In a near-bankrupt post-war Britain, the founding of the Arts Council in 1946 was intended to spark cultural renewal and a new renaissance, as a national priority. Art is never about escaping reality; it’s always a way of helping us make sense of it and ourselves.

Cutting the arts is cutting the ties that bind us

But – you may ask – when adult social care, NHS waiting lists and children’s safeguarding are at risk, surely the arts have to take a back seat? And I get it. I get that civic leaders are being asked to make almost impossible decisions. With local councils squeezed by rising demand for services and decades of underfunding; arts and culture are increasingly placed in the “would be nice, but…” pile.

But I think this misses the big picture. Because creative programmes in schools and youth centres are proved to prevent social isolation and anti-social behaviour.

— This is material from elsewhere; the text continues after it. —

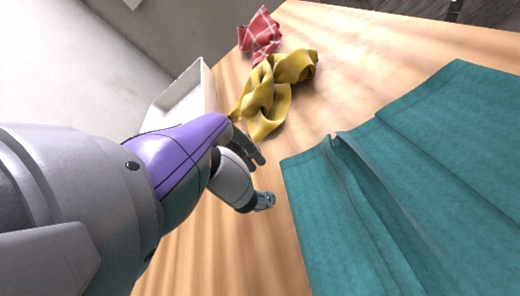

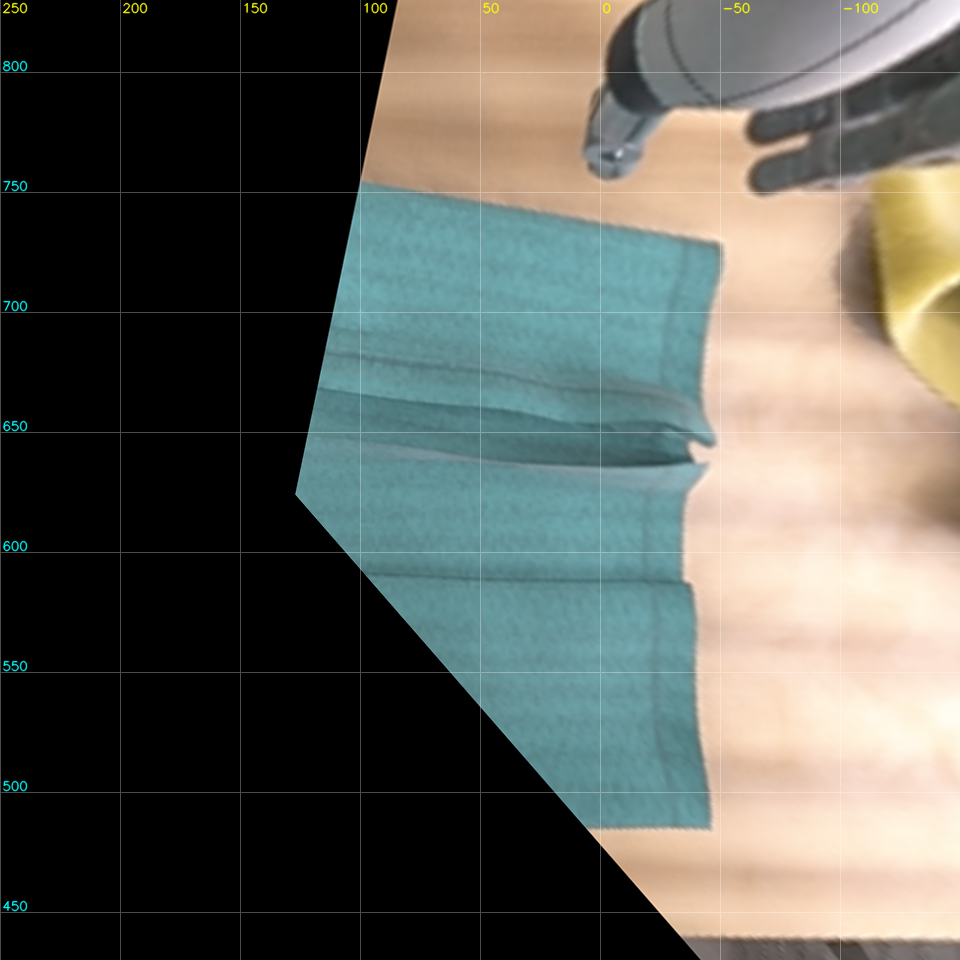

Cultural events bring people back to our high streets. Community art projects help tackle loneliness, mental ill-health, and even lessen community tensions. In other word, cutting arts funding is cutting the ties that bind us.

In my hometown of Birmingham – famed for its creative vibrancy and a large animatronic bull – almost all our cultural funding was recently scrapped in an emergency Section 114 notice which reduced the arts budget to zero. Right across the wider West Midlands region, organisations that have served communities for years are being left in limbo.

Our region is one of the most diverse in the country, with more than 40% of residents identifying as Black, as Asian or from another ethnic minority background. In this context, culture isn’t a luxury, it’s a necessity. Youth theatres in Dudley, spoken word nights in Coventry, community festivals in Sandwell; these are all bringing people together across background, faith and identity.

Competing for shrinking pots

This is a missed opportunity. With focused planning and practical support, the region’s artists, organisations and grassroots projects could lead the way in using culture to address some of the biggest issues we face: inequality, social division, mental health and economic recovery. But instead, we’re watching that potential go to waste. Maybe our Metro Mayor needs a cultural attaché to rebalance the debate on arts and new investment.

It’s not just theory. The Centre for Economics and Business Research found for every £1 spent on the arts, £5 is returned to the economy. And that’s before you count the harder-to-measure benefits of confidence, pride, belonging. The irony is that while culture is being defunded at the local level, it continues to be championed in our national rhetoric.

The creative industries bring over £126 billion to the UK economy each year and support more than two million jobs and it sits centre place in the UKs Industrial Strategy. And yet this money still disproportionately ends up in London. For all the talk of levelling up, regional arts organisations are left to compete for shrinking pots of funding, while local authorities simply don’t have the means to pick up the slack.

Culture is infrastructure with high growth potential

There is still time to change course. Councils, combined authorities, government departments, funding bodies and national cultural institutions need to work together, not only to protect what’s left, but to rebuild with greater equity. That means proper, long-term investment outside London. It means recognising culture is infrastructure with high growth potential, and it means listening to the communities who know that their stories matter.

Let’s be radical, not just funding art for art’s sake but embedding the arts where they can make a real difference to communities and to the lives of real people – wherever they are. From tackling antisocial behaviour and youth disengagement to improving mental health, education, social care and loneliness, the arts have the power to connect, heal and inspire.

By integrating creativity into social services and community initiatives, we can develop soft skills, build stronger communities and unlock new ways of learning and supporting one another.

We’ve had enough cuts. It’s time for the last cut, and for the healing to begin.